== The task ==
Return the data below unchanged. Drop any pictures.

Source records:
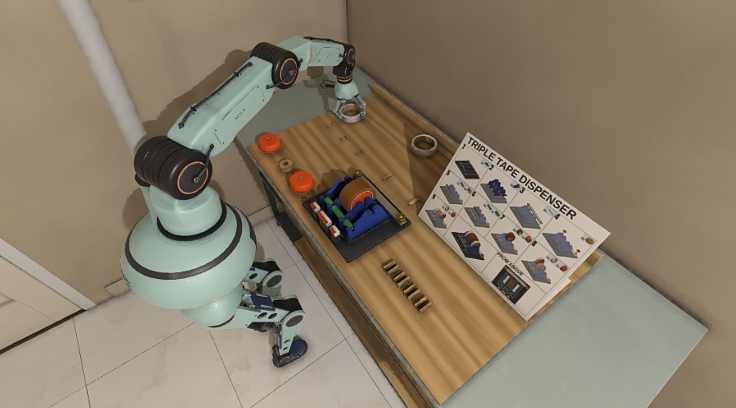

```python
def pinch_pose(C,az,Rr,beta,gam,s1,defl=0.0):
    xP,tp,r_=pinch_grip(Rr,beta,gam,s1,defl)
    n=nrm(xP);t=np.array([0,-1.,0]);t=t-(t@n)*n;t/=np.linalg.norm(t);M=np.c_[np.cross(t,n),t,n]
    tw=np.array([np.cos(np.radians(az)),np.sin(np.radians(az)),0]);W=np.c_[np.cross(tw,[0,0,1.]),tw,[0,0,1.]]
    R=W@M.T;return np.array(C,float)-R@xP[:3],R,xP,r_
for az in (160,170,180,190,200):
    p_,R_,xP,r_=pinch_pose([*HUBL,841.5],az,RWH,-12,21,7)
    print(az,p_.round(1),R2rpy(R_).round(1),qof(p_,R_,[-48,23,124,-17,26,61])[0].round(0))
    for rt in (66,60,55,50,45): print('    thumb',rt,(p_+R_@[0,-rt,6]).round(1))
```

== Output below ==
```python
def pinch_pose(C,az,Rr,beta,gam,s1,defl=0.0):
    xP,tp,r_=pinch_grip(Rr,beta,gam,s1,defl)
    n=nrm(xP);t=np.array([0,-1.,0]);t=t-(t@n)*n;t/=np.linalg.norm(t);M=np.c_[np.cross(t,n),t,n]
    tw=np.array([np.cos(np.radians(az)),np.sin(np.radians(az)),0]);W=np.c_[np.cross(tw,[0,0,1.]),tw,[0,0,1.]]
    R=W@M.T;return np.array(C,float)-R@xP[:3],R,xP,r_
for az in (160,170,180,190,200):
    p_,R_,xP,r_=pinch_pose([*HUBL,841.5],az,RWH,-12,21,7)
    print(az,p_.round(1),R2rpy(R_).round(1),qof(p_,R_,[-48,23,124,-17,26,61])[0].round(0))
    for rt in (66,60,55,50,45): print('    thumb',rt,(p_+R_@[0,-rt,6]).round(1))
```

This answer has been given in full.